Диспут о счастье
Лев Гумилев был человеком Возрождения. Археолог, тюрколог, историк, географ, этнограф, философ – перечень его интересов можно продолжать бесконечно. В шестидесятые-семидесятые годы прошлого века его оригинальные теории едва не перевернули научный мир, но партийные кураторы и академическое сообщество быстро спохватились, дали окорот бунтующему против устоявшихся догматов самоучке.
В его определении Хазарского каганата как государства-химеры проницательно заподозрили скрытый антисемитизм. Гумилев доказывал, что противоестественное соединение тюркского (народного) базиса и иудейской (элитной) надстройки не могло быть успешным и долговечным, поэтому русский князь Святослав – «Иду на вы!» – одним ударом сокрушил то, что было исторически обречено.
В теории этногенеза разглядели прямой намек на то, что звезда коммунизма никогда не воссияет над миром, поскольку каждый этнос бредет по дороге истории предназначенным ему путем, переживая, как отдельно взятый человек, детство, юность, зрелость, старость и, увы, неотвратимую кончину, а следовательно, подъем (пассионарность), гармоничное развитие (гомеостаз), упадок (обскурацию). Каждому этносу Гумилев определил срок в полторы тысячи лет, а неизбежность перехода из одной стадии в другую обосновал влиянием космических процессов. За это открытие его записали в социал-дарвинисты.

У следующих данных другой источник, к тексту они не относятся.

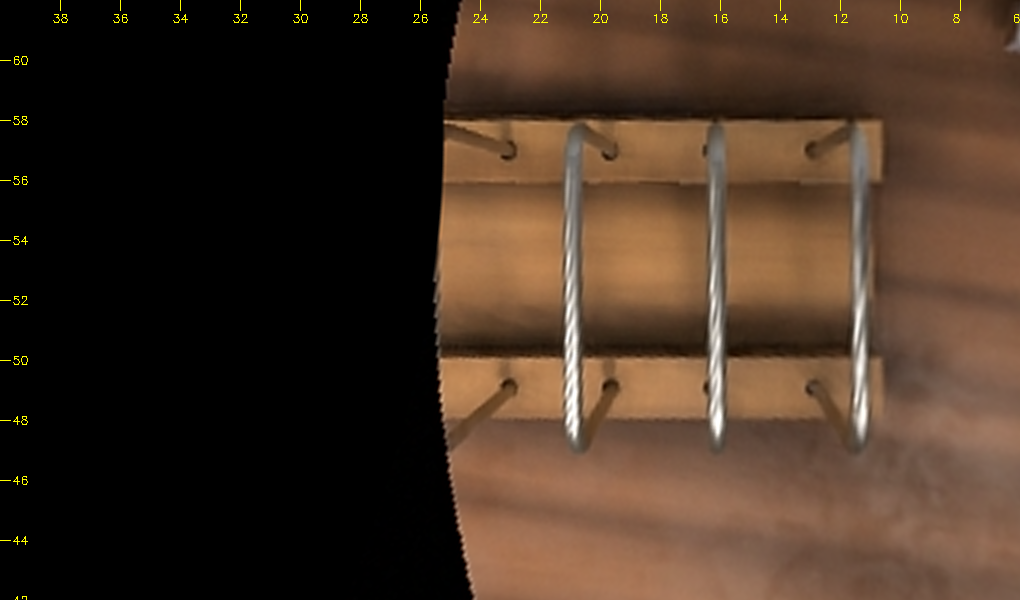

Несильно понравилось советскому властному и научному истеблишменту и евразийская теория Гумилева, увидевшего вместо трехсотлетнего татаро-монгольского ига некий симбиоз Руси и Орды, совместно защищавших свое право на независимое существование от упорно и неостановимо стремящегося их подчинить Запада. Советская власть уважала Восток и его угнетенные народы, но марксизм, коммунизм и ленинизм все же были плодом западной научной мысли. Да и китайцы в то время считались не «стратегическими партнерами», как сейчас, а «бряцающими оружием пекинскими гегемонистами». Так что и здесь евразиец Гумилев пришелся не ко двору.
Схожие мысли, кстати, высказал тогда Олжас Сулейменов в книге «Аз и Я». Его, как официального поэта и члена КПСС, клеймили со всех трибун. Только старый лагерник Лев Гумилев отозвался о труде Сулейменова положительно.

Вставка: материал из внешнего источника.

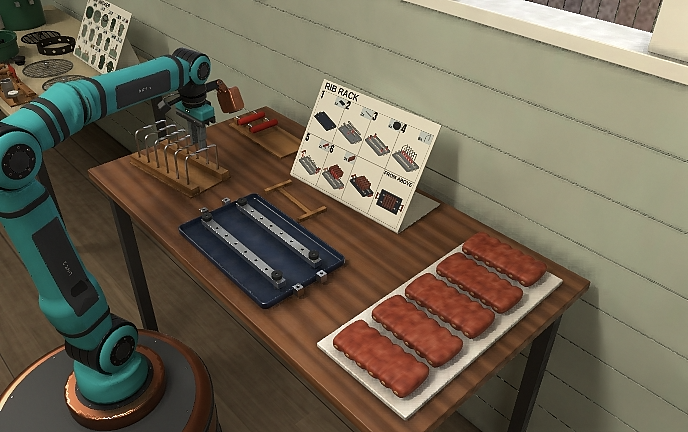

В конце восьмидесятых – начале девяностых, когда отменили цензуру, работы и личность Гумилева сделались чрезвычайно популярными. Но это была популярность яркого, оригинального, эпатирующего общество человека, употребляющего в пищу репу вместо картофеля, отказывающегося верить во вред курения папирос «Беломорканал» (другое раннее произведение Гумилева называлось «Волшебные папиросы»), а не серьезного ученого.
После появления Гумилева в передачах Невзорова «600 секунд», его комментария событий у телецентра в Вильнюсе ( он согласился с Невзоровым, что «наши» – это разгонявшие толпу спецназовцы, а не собравшаяся у телецентра массовка) либеральная общественность исключила Гумилева из числа рукопожатных деятелей.
Оппоненты ученого не уставали ставить ему в вину незнание иностранных языков и недостаточное знакомство с основополагающими историческими источниками, к которым он не имел доступа, будучи многолетним лагерником и лишенцем. Но это не так. Гумилев прекрасно знал таджикский язык, использовал любую возможность (в заключении и ссылках он подолгу работал в библиотеках) для изучения интересующих его вопросов.
Неудивительно, что в отказе признавать ценность теорий Гумилева, стремлении воспринимать его как талантливого сочинителя забавных сюжетов на исторические темы, советскую, а сегодня российскую научную общественность поддерживает мировое академическое сообщество.
Между тем жизнь подтверждает правоту Гумилева. Он (изгой, зэк, работяга, солдат, самоучка, гений) увидел человеческую цивилизацию с иной, нежели большинство кабинетных ученых точки обзора. Кто скажет, что открывшаяся ему картина не имеет права на существование?
То, что происходит сегодня в мире, в Европе, а главное, в России, заставляет прислушаться к слову Льва Гумилева в диспуте о счастье человечества.